Sales increased 6.8% to $90.2 million for the fourth quarter of fiscal 2010 from $84.5 million for the fourth quarter of fiscal 2009. The increase is primarily due to a same store sales increase of $4.7 million, or 5.7%, which was driven by favorable winter weather experienced in most of the Company's markets, improved inventory position from increased fulfillment of orders by vendors and enhanced direct customer marketing through an increase in Action Pass membership, the Company's customer relationship program. The same store sales increase was the first quarterly increase since the first quarter of fiscal 2008.

Gross profit as a percent of sales increased to 27.7% compared to 19.8% for the fourth quarter of last year. The increase was primarily a result of decreased markdowns on winter products. Selling, general and administrative expenses ("SG&A") as a percent of sales decreased to 24.3% from 28.5% in the same period last year, primarily due to savings of $3.2 million from cost containment initiatives, as well as the leverage from increased sales.

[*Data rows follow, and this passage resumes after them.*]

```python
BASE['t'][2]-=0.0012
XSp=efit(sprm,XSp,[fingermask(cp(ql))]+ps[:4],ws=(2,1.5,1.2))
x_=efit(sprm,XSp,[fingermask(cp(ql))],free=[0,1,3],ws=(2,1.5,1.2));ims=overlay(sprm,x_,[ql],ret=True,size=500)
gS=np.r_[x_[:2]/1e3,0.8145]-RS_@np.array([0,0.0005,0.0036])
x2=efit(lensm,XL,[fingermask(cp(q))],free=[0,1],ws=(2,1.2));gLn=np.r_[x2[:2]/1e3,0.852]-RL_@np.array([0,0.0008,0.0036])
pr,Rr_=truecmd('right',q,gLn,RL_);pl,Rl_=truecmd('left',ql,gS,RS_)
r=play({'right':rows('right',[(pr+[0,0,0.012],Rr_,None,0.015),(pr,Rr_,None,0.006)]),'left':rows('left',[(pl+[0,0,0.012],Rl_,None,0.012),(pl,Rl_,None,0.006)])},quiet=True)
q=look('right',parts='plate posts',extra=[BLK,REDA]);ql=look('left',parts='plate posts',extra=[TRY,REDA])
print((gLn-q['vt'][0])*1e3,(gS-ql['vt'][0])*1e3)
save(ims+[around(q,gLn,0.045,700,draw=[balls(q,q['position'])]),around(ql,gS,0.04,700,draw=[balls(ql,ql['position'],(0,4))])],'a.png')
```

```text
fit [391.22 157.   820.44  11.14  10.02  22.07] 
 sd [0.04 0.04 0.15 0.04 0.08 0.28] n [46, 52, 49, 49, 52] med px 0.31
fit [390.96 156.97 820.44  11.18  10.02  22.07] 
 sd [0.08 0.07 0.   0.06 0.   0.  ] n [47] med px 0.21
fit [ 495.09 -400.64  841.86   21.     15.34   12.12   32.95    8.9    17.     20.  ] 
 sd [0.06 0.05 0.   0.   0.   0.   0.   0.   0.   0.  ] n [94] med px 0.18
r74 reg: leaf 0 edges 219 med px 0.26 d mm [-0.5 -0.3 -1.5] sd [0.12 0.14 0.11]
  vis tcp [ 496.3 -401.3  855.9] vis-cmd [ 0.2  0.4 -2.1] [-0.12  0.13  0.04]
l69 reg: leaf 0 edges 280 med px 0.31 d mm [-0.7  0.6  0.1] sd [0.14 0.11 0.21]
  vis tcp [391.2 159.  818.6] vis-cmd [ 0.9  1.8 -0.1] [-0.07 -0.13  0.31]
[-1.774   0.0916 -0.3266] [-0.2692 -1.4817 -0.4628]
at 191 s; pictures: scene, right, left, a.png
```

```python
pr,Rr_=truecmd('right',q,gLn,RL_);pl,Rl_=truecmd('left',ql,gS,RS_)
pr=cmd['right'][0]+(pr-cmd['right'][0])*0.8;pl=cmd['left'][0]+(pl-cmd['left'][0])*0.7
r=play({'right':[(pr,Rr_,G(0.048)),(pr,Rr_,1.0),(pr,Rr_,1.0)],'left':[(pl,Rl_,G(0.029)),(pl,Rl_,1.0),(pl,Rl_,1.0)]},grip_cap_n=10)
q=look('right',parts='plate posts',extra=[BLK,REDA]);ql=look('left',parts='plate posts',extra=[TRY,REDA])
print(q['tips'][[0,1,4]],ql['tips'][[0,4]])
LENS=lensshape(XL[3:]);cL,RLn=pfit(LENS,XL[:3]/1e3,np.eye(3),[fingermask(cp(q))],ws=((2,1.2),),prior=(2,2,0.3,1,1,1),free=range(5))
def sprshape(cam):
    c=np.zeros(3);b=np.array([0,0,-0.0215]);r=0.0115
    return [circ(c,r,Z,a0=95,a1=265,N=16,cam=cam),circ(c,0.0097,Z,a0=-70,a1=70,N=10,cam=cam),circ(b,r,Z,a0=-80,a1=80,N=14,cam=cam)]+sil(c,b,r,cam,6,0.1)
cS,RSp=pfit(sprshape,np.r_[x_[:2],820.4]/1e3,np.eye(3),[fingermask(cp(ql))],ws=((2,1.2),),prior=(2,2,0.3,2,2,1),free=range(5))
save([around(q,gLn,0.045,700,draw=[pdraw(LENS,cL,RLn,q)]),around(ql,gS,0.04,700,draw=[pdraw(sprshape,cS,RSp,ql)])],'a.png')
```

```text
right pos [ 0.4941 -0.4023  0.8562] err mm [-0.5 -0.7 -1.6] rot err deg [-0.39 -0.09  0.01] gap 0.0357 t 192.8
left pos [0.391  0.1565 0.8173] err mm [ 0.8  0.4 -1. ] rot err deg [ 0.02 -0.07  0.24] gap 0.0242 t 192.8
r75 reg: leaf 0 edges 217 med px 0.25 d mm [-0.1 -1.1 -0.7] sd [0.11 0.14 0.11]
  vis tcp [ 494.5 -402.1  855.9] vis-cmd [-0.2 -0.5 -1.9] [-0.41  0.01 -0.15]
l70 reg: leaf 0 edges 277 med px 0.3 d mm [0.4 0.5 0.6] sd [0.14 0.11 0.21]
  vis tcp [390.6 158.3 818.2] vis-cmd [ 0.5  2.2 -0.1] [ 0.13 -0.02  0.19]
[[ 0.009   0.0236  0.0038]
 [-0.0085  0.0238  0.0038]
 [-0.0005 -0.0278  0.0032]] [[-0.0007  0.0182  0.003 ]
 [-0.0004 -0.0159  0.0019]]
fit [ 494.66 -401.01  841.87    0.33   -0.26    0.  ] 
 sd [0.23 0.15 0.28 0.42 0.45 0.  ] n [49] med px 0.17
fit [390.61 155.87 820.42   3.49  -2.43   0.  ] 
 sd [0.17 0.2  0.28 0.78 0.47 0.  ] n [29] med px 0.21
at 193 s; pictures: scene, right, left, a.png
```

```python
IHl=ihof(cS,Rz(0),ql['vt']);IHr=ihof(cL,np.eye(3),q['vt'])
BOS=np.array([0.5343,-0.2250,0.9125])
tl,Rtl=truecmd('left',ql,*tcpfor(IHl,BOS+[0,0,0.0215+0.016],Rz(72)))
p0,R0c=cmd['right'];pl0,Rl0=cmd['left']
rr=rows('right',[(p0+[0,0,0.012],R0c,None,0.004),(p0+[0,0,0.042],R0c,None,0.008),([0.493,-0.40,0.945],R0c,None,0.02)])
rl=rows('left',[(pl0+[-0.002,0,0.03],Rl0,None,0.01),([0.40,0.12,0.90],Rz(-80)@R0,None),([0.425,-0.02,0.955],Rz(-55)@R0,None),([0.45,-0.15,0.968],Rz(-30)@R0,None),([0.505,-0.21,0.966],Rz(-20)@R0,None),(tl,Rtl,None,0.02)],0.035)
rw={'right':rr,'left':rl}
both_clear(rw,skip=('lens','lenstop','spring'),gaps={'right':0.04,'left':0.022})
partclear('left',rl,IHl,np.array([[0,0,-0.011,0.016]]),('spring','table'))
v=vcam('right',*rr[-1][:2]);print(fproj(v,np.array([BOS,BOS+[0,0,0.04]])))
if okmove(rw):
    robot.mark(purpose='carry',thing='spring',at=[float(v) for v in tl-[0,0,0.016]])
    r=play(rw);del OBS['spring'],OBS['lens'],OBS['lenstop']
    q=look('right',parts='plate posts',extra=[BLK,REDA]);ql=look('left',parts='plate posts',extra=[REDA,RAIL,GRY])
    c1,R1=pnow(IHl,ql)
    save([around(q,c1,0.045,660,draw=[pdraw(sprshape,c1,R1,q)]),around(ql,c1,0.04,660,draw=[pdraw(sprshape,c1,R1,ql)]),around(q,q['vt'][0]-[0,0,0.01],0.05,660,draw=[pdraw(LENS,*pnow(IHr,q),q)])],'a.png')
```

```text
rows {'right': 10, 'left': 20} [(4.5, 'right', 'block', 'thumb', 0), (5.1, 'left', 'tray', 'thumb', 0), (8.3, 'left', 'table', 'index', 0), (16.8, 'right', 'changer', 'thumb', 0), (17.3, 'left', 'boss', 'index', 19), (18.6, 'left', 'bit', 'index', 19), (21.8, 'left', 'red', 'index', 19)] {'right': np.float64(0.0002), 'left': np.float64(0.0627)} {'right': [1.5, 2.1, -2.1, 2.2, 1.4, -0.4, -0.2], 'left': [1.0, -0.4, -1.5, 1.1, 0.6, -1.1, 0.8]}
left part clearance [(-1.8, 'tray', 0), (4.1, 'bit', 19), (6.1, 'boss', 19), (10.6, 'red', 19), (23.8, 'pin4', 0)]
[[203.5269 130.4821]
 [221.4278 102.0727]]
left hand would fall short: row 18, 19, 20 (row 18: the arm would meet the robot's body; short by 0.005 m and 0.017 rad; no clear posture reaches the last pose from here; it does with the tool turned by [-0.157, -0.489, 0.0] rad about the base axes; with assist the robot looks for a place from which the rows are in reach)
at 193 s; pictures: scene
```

As a result of increased sales and decreased SG&A expenses, net loss for the quarter ended March 28, 2010 was reduced to $0.3 million, or $0.02 per diluted share, compared to a net loss of $11.1 million, or $0.79 per diluted share, for the quarter ended March 29, 2009. 

Craig Levra, Chairman and CEO, stated, "Although the Company has yet to return to profitability, and given that our stores are located in markets hardest hit by unemployment, bankruptcies, home foreclosures and declines in home values, I am pleased that we were able to generate positive same store sales by taking advantage of the favorable weather with adequate inventory levels and increased utilization of our growing Action Pass membership, along with a significantly improved online customer experience at sportchalet.com. At the same time we were able to keep our focus on our cost containment initiatives. After ten consecutive quarters of negative same store sales, we are hopeful that the increase in the fourth quarter reflects the beginning of a change in trends." 

Bank Loan Covenant Compliance

While reporting a loss, the Company continued to exceed the requirements of its bank loan agreement. For the fiscal year, the Company achieved earnings before interest, taxes and depreciation ("EBITDA") of $9.46 million compared to the minimum requirement of $5.35 million EBITDA contained in the Company's current bank loan agreement. The bank requirement measures cumulative EBITDA on a trailing twelve month basis each month; accordingly, the $4.1 million achieved above the minimum EBITDA requirement in fiscal 2010 can be used to offset any future shortfalls. 

Full Year Results

For the fiscal year, sales decreased 5.1% to $353.7 million from $372.7 million for fiscal 2009. The decrease is primarily due to a same store sales decrease of $30.4 million, or 8.4%, as the result of weaker macroeconomic conditions earlier in the year, partially offset by improved sales in the fourth quarter and sales of $18.1 million from four new stores not included in the same store sales calculation. 

Gross profit as a percent of sales increased to 26.8% compared to 23.7% for fiscal 2009. The increase was primarily the result of decreases in markdowns, related to improved demand for winter products along with improved inventory control, and reduced rent from successful lease negotiations. SG&A as a percent of sales decreased to 24.3% compared to 28.9% for fiscal 2009, as expenses related to new stores were offset by savings of $24.0 million from cost containment initiatives, primarily from decreases in salaries, advertising, professional fees, repairs and maintenance and utilities.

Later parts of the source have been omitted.